Isolation of yeast mutants defective for localization of vacuolar vital dyes
- PMID: 9751732
- PMCID: PMC21707
- DOI: 10.1073/pnas.95.20.11721
Isolation of yeast mutants defective for localization of vacuolar vital dyes
Abstract
An application of flow cytometric sorting is used for isolation of Saccharomyces cerevisiae mutants that mislocalize vacuolar vital dyes. This screen is based on the ability of a lipophilic styryl compound, N-(3-triethylammoniumpropyl)-4-(6-(4-(diethylamino)phenyl)hexatrie nyl )pyridinium dibromide (FM4-64), to label endocytic intermediates from the plasma membrane to the vacuole membrane at 15 degreesC. Cells stained at 15 degreesC for both FM4-64 and carboxydichlorofluorescein diacetate (a vacuolar luminal vital stain), had a pronounced shift in red/green fluorescence from cells stained at 30 degrees or 38 degreesC. Flow cytometric selection based on this characteristic shift allowed the isolation of 16 mutants. These comprised 12 complementation groups, which we have designated SVL for styryl dye vacuolar localization. These groups were put into three classes. Class I mutants contain very large vacuoles; class II mutants have very fragmented vacuoles; and class III mutants show the strongest svl phenotype with punctate/diffuse FM4-64 staining.
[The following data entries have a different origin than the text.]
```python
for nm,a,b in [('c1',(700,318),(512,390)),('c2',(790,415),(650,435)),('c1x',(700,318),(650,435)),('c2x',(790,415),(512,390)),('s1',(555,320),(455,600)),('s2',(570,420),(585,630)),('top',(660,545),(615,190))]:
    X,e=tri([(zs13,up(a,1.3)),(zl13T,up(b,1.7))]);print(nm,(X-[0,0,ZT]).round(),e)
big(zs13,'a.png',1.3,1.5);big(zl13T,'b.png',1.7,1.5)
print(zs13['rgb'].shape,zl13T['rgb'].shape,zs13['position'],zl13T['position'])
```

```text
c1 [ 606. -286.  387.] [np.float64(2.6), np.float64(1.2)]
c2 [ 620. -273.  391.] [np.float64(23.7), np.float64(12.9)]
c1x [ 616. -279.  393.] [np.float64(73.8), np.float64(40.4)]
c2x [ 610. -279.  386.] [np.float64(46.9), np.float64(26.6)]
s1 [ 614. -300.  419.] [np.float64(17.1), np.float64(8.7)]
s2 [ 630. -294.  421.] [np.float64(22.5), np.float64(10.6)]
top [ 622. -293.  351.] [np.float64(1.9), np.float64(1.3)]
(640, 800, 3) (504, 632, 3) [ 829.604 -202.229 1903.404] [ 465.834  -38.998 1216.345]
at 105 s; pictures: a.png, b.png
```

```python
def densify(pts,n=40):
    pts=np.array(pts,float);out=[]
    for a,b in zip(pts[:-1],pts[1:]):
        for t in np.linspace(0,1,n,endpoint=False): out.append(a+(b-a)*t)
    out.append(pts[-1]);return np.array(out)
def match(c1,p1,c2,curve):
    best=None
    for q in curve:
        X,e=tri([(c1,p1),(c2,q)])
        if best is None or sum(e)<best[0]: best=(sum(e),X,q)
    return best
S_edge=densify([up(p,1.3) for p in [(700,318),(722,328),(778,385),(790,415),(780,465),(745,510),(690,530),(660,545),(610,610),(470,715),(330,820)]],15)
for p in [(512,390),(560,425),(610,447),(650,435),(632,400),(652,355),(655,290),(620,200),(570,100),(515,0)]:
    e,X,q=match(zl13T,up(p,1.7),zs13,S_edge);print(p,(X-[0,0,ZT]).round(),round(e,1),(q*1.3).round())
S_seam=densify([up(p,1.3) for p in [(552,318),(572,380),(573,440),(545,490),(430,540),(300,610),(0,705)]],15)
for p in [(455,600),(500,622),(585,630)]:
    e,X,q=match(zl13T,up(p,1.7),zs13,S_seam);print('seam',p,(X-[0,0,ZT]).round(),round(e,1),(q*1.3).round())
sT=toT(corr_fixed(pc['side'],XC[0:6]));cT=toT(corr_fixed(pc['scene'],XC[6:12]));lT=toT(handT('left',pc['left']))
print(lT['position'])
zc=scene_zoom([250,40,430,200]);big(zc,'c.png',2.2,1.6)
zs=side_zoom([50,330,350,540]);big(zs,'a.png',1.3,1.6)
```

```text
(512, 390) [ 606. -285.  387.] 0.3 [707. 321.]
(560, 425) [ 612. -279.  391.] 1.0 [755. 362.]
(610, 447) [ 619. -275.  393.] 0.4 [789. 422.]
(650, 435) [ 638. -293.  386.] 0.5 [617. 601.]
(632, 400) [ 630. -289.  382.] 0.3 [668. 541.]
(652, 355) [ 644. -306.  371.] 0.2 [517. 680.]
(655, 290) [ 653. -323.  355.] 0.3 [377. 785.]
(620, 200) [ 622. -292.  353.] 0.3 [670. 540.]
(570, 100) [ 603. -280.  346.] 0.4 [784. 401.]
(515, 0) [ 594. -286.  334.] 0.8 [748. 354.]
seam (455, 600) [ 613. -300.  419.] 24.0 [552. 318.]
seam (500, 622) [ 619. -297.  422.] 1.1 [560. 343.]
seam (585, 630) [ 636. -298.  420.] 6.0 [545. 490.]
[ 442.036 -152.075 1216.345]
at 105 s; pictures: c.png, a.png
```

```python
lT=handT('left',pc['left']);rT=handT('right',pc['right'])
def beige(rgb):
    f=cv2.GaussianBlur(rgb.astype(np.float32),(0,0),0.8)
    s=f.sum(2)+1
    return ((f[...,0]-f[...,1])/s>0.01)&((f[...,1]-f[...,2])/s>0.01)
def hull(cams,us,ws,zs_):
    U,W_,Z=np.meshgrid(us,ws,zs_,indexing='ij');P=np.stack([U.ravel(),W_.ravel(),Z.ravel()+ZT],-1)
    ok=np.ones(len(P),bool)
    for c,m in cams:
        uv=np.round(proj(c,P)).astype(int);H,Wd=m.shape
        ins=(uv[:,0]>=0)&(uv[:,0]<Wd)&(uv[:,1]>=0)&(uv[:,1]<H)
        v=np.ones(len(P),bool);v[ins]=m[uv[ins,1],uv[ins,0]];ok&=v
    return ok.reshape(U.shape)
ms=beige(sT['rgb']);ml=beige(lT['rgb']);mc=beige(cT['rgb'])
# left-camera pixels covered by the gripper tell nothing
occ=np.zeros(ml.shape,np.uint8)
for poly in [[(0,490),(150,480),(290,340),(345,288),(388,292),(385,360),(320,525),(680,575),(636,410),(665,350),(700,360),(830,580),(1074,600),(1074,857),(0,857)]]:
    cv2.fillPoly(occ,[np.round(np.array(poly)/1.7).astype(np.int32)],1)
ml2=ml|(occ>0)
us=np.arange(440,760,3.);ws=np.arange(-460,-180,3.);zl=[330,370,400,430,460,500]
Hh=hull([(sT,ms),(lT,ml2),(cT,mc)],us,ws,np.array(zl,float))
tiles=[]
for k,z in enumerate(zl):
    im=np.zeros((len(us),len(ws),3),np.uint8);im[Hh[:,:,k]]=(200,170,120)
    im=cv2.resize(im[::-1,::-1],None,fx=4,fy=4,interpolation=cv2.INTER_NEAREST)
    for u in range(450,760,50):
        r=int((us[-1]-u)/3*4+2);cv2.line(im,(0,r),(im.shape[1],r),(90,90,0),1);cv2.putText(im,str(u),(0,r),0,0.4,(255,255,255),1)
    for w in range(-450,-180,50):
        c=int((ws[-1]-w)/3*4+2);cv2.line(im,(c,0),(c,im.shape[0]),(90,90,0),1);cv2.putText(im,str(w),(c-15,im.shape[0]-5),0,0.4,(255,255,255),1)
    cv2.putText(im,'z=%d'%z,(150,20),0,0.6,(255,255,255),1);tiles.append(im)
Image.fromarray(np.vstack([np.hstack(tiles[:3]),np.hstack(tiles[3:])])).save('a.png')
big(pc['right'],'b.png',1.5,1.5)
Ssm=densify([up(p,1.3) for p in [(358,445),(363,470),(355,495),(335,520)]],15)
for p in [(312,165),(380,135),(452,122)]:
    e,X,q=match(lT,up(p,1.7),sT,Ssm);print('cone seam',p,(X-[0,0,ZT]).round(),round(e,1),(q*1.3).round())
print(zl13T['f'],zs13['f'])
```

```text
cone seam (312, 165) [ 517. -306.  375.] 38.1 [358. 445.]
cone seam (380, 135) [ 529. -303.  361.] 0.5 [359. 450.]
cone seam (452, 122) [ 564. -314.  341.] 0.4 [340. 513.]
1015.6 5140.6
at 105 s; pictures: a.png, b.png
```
Limited genetic overlap was observed with previously isolated mutants, namely svl2/vps41, svl6/vps16, and svl7/fab1. The remaining svl mutants appear to represent novel genes, two of which showed temperature-sensitive vacuole staining morphology. Another mutant, svl8, displayed defects in uptake and sorting of phosphatidylcholine and phosphatidylethanolamine. Our flow cytometric strategy may be useful for isolation of other mutants where mislocalization of fluorescent compounds can be detected.